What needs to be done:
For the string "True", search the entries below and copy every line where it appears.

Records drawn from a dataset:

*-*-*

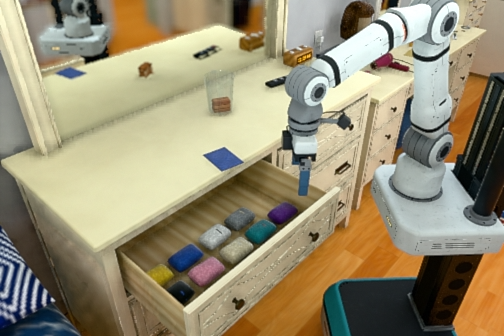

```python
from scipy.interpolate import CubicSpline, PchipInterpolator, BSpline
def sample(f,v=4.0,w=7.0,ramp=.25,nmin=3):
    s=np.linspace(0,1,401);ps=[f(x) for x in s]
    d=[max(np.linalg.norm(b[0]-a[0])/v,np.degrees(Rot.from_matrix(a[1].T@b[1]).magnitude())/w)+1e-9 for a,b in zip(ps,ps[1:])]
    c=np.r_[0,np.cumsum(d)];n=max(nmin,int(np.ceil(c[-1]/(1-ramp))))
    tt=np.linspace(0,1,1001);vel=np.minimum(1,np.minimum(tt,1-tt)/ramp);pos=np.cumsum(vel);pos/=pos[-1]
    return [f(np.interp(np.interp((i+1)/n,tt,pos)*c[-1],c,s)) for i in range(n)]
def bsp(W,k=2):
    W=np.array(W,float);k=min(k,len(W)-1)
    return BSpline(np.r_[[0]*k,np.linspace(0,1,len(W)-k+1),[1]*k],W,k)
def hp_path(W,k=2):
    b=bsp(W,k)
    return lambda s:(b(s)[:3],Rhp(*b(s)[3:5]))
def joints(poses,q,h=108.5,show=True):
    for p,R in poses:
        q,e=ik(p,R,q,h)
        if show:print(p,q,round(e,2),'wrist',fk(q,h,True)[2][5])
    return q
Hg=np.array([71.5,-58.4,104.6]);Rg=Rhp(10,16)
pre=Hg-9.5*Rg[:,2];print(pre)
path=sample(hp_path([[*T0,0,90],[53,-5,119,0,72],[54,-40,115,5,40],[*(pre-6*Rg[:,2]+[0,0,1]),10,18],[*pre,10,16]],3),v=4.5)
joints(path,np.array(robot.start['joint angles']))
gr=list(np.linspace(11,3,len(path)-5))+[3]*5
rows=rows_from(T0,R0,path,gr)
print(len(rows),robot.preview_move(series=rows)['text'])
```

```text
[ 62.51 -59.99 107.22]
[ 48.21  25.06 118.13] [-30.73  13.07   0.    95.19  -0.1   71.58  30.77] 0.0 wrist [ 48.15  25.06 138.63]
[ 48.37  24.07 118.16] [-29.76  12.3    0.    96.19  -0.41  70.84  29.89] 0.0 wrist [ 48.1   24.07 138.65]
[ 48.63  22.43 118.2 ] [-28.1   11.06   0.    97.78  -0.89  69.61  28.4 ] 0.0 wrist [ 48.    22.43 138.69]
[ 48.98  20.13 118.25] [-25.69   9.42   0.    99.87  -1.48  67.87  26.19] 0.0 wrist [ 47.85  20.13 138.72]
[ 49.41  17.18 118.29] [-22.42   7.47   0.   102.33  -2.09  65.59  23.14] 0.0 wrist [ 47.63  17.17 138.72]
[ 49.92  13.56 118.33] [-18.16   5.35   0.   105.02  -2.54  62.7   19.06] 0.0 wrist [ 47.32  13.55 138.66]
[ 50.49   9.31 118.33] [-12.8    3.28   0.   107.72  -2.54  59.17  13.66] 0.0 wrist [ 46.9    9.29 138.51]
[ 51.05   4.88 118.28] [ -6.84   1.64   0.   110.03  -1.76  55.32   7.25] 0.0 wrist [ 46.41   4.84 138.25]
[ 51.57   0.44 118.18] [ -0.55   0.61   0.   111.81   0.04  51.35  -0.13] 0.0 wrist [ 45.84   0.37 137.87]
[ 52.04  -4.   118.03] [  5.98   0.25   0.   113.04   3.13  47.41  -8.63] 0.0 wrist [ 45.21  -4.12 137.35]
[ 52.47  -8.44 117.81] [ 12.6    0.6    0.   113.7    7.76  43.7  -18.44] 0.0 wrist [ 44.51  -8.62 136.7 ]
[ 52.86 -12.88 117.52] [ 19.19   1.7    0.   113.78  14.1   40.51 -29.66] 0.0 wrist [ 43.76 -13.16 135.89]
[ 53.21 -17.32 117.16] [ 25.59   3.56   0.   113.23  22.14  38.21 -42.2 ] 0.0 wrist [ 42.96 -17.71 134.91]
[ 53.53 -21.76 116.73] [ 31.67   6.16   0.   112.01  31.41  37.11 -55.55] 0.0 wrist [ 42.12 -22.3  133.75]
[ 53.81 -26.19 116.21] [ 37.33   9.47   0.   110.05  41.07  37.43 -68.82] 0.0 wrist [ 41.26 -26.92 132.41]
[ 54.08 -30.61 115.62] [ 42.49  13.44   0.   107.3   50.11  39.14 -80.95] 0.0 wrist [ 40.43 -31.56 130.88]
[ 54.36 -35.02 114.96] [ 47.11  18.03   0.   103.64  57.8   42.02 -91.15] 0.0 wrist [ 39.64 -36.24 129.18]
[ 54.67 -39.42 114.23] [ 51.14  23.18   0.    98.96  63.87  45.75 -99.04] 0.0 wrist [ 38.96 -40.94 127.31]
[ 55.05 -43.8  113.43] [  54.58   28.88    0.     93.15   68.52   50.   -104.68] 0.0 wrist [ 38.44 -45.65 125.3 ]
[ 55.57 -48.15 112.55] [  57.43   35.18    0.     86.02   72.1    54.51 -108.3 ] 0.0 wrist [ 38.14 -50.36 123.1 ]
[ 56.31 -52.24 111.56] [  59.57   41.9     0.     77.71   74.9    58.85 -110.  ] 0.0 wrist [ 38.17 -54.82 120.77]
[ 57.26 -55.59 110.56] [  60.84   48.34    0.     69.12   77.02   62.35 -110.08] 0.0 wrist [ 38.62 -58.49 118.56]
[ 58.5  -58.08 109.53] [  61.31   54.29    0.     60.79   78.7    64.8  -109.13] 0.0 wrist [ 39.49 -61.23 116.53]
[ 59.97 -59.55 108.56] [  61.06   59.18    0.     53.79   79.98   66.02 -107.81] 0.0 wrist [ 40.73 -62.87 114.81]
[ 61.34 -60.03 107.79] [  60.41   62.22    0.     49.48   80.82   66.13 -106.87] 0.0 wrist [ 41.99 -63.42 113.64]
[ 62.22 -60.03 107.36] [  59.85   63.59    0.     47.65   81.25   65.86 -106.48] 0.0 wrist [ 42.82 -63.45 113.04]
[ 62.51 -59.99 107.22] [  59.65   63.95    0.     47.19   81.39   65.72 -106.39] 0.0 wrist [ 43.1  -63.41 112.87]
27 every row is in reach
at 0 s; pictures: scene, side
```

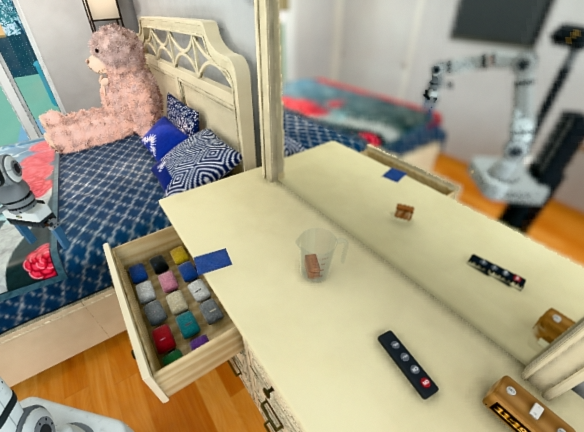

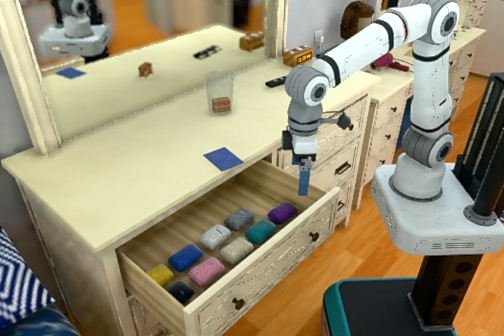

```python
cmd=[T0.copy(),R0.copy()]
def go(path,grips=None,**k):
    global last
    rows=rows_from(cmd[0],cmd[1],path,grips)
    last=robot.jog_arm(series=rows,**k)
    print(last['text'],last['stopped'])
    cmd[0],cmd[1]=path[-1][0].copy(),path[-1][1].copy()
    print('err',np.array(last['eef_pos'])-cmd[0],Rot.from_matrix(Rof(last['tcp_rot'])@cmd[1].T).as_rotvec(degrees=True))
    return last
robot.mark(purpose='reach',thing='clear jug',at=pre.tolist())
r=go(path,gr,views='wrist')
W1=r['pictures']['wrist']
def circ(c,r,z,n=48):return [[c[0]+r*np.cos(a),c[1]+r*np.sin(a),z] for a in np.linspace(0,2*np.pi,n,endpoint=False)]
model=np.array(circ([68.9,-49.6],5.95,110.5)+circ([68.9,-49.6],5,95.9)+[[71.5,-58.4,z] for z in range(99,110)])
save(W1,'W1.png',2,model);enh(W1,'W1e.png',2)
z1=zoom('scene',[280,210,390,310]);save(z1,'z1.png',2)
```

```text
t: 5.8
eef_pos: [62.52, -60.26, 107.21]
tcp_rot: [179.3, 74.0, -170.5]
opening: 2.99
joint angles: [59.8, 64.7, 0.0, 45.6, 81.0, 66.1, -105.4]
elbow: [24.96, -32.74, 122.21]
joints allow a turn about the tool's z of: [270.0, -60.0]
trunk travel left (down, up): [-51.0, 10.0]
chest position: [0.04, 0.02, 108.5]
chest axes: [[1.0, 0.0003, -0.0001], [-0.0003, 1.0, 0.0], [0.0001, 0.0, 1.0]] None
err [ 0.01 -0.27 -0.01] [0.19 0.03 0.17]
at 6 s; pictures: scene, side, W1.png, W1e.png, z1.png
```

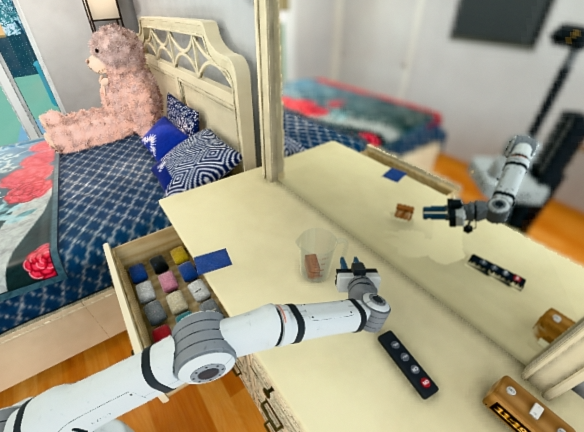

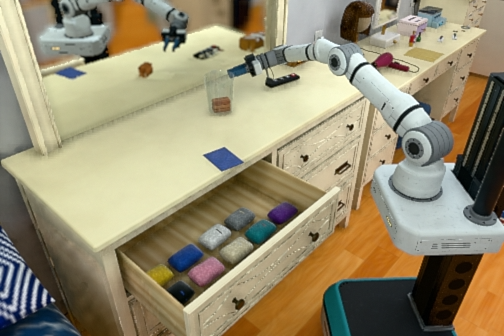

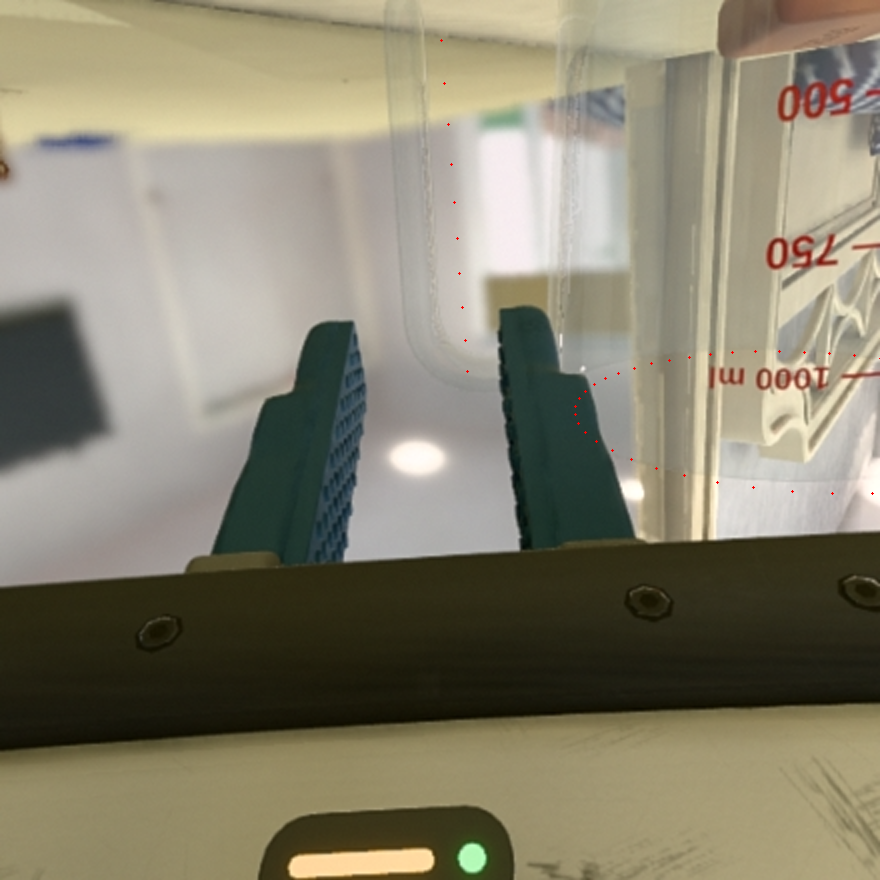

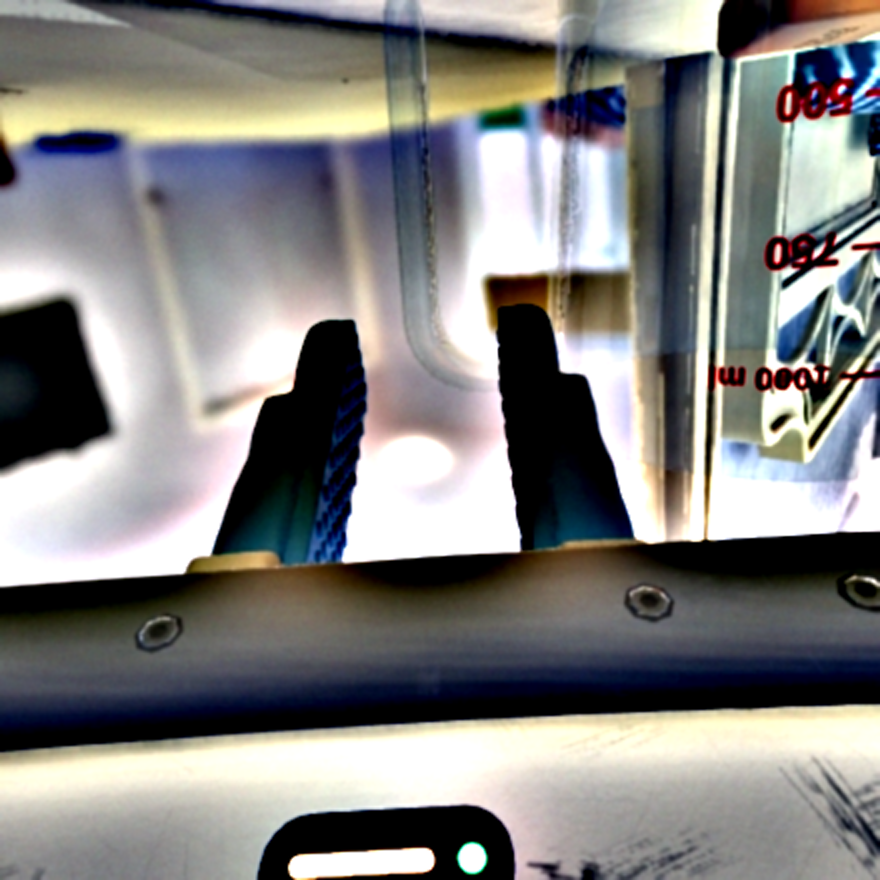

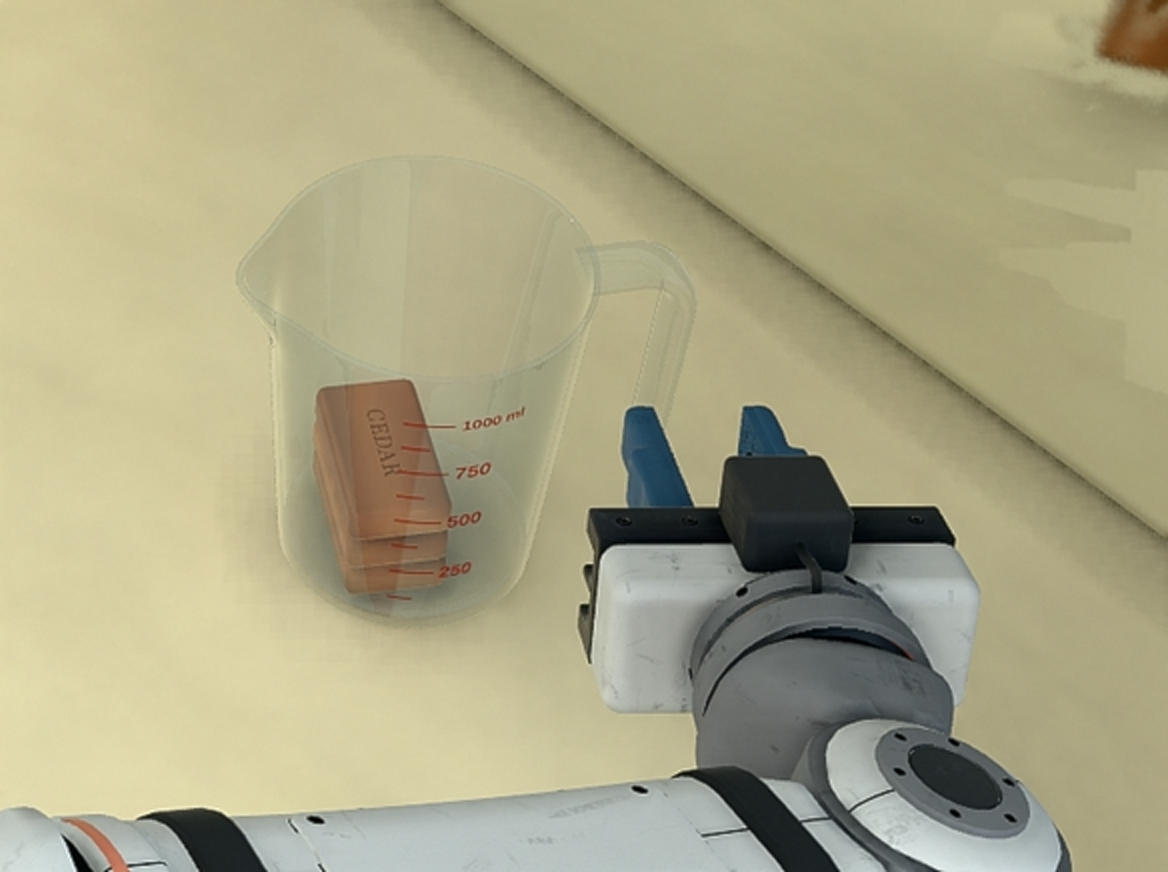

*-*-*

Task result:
def joints(poses,q,h=108.5,show=True):
        if show:print(p,q,round(e,2),'wrist',fk(q,h,True)[2][5])
    print('err',np.array(last['eef_pos'])-cmd[0],Rot.from_matrix(Rof(last['tcp_rot'])@cmd[1].T).as_rotvec(degrees=True))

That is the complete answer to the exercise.